How To Make A Sandwich in 587 Steps - Issue 208
Or why Customer Data Platform may not be the solution you need.
Welcome to my Data Analytics Journal, where I write about data science and analytics.
“A few years ago, this company decided that it wanted to create an analytics platform, following the decision to become more "data driven". They hired some incredibly talented people to make this happen, and then like five times as many idiots… they hired a bunch of Big Firm Consultants. You can see where this is going already…
We were told that we just had to wait for the Advanced Analytics Platform (AAP) to be deployed. You see, it's December, and it's launching in January.

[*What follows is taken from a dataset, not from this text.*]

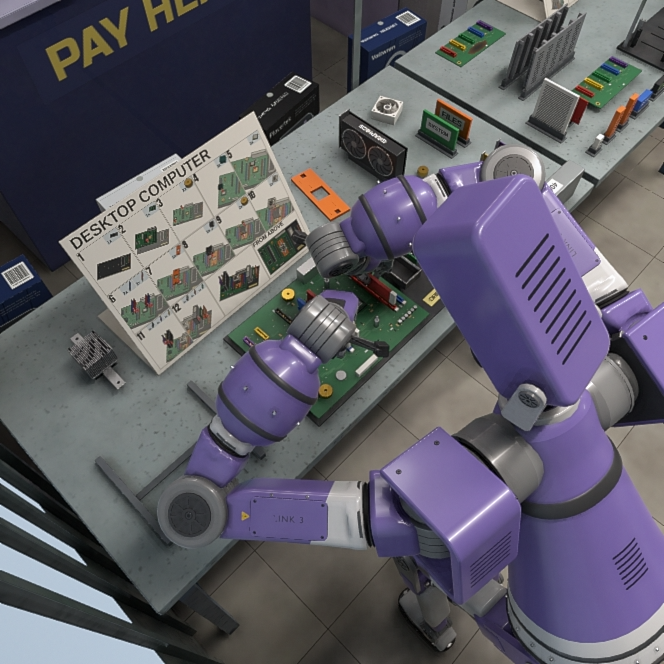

Then in January I was told to be patient, it was coming in March.
In June, I was told it had been put on hold due to Covid… We skip ahead three years. The AAP is finally ready to launch…
It's an insane dumpster fire spiderweb of technical debt and it's only like one week old.”
From Ludicity.
Sounds familiar?
This is a controversial POV, but when I hear requests for "Analytics Platform", "Business Data Platform", or "Customer Data Platform", I suspect I am dealing with analytics leadership of low quality who lack experience with analytics at scale, have never stitched users together across multiple sources, and haven’t worked with mapping third-party and first-party data together. As a result, I believe nothing good will come from it because the world is flooded with stories of leadership failures like these, and I can personally add a few more.
As you might have guessed, today I will discuss a popular yet painful topic: the Customer Data Platform.
It is one of the most well-selling data products on the market, and I am about to explain why it is not always effective and might actually be damaging to your data-driven organization.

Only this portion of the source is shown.